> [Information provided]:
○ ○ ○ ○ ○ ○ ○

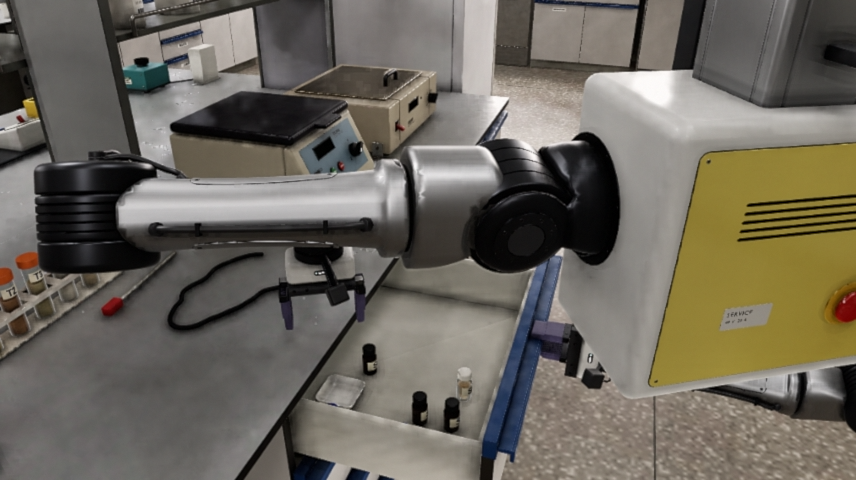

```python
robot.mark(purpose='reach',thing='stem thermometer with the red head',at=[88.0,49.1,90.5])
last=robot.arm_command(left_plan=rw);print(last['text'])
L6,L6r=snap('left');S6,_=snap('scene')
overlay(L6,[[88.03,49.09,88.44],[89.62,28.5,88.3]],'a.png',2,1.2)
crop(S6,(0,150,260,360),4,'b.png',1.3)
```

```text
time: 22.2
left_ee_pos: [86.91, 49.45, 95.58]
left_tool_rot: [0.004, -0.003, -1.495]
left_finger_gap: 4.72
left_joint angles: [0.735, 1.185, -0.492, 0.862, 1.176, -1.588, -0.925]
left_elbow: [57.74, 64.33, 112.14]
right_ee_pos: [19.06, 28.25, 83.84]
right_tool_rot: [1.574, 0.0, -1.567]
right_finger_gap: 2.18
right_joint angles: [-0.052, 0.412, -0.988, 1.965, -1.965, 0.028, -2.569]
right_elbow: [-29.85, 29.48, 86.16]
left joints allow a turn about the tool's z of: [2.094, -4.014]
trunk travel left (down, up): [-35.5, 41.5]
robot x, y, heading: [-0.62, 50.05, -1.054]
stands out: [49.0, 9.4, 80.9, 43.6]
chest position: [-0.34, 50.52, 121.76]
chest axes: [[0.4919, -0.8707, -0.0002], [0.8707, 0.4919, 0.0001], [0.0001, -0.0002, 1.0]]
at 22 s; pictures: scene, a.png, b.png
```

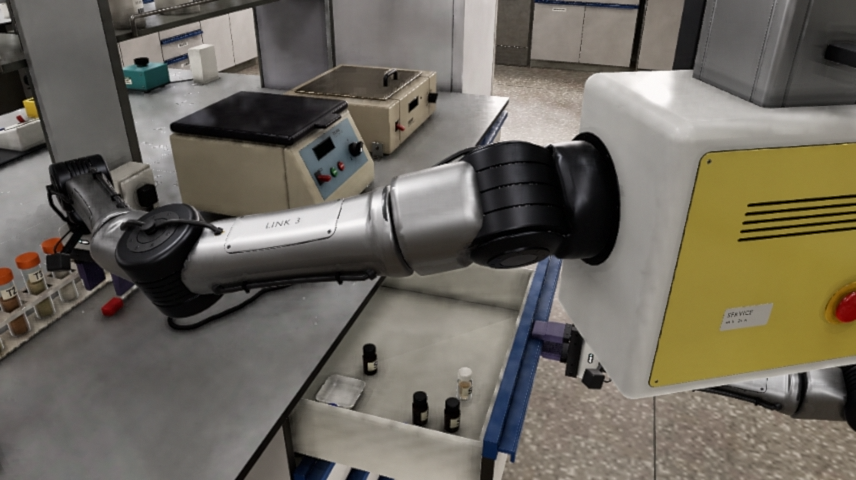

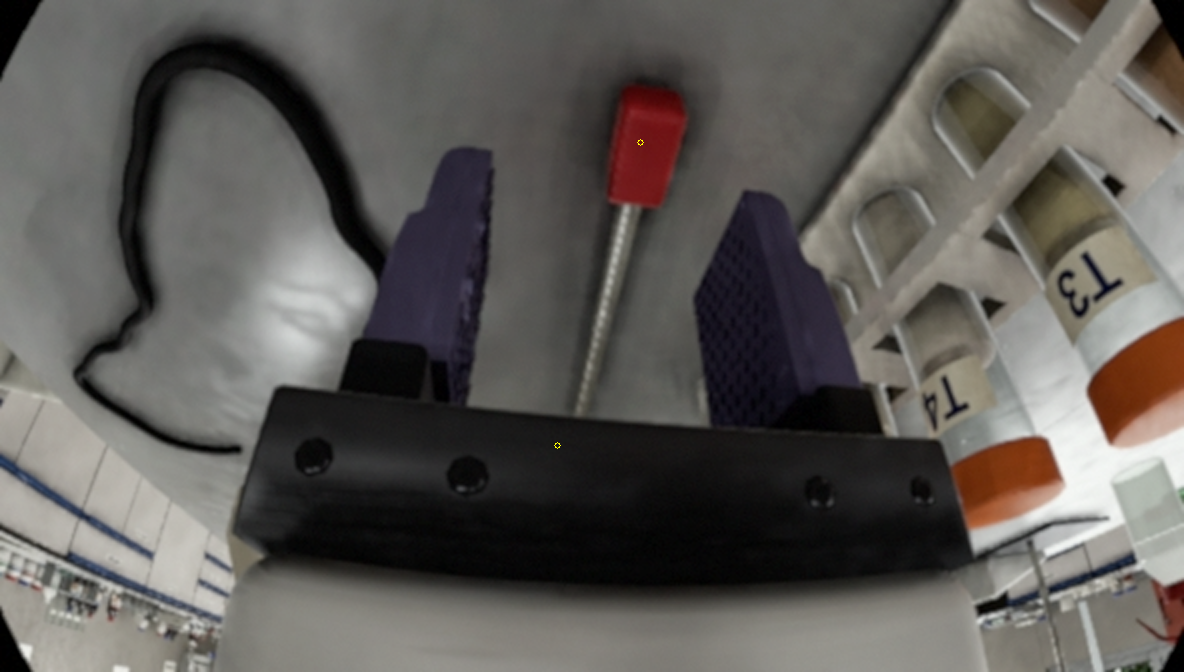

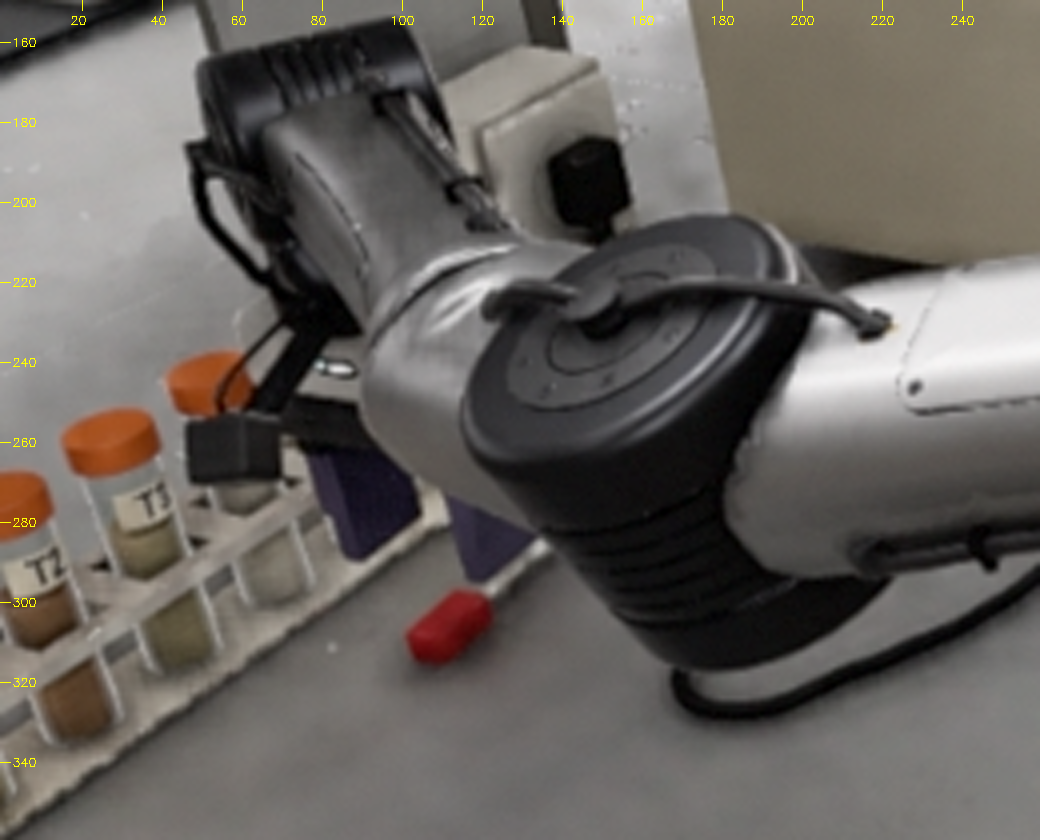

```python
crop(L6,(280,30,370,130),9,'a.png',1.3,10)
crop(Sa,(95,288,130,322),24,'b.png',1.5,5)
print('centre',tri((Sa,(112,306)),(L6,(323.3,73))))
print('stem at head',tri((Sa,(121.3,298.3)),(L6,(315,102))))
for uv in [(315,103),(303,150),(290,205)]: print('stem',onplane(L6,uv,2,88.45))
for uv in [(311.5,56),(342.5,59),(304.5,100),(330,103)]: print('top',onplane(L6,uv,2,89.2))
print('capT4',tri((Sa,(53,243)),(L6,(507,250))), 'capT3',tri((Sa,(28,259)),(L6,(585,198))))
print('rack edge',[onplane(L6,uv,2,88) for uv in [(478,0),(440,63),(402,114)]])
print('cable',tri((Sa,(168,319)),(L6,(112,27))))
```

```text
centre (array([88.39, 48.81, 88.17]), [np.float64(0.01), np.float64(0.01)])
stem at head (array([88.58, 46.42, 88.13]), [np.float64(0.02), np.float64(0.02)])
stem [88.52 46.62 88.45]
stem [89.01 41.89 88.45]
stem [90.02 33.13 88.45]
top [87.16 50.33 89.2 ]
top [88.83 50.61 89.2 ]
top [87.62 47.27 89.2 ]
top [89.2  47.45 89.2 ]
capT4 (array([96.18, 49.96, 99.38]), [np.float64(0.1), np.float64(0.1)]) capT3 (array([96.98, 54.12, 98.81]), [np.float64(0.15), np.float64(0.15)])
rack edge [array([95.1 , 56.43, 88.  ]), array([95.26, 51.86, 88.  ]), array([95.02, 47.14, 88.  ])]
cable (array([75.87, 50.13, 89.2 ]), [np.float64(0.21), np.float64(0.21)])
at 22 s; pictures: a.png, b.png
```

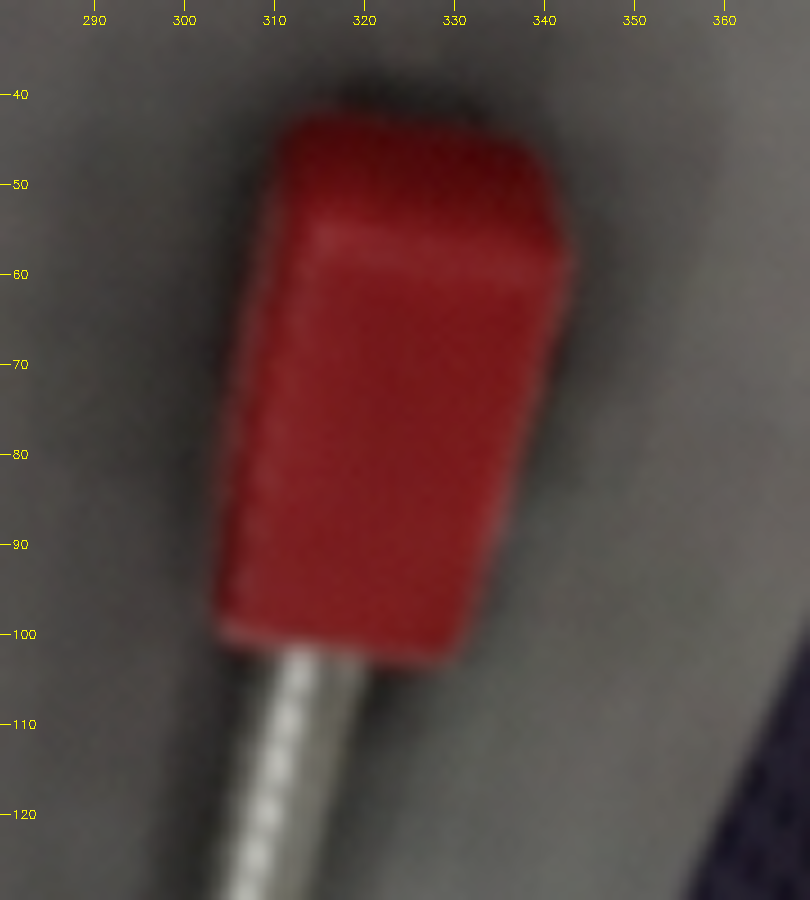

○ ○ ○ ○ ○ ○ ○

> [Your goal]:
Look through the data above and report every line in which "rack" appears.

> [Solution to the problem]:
print('rack edge',[onplane(L6,uv,2,88) for uv in [(478,0),(440,63),(402,114)]])
rack edge [array([95.1 , 56.43, 88.  ]), array([95.26, 51.86, 88.  ]), array([95.02, 47.14, 88.  ])]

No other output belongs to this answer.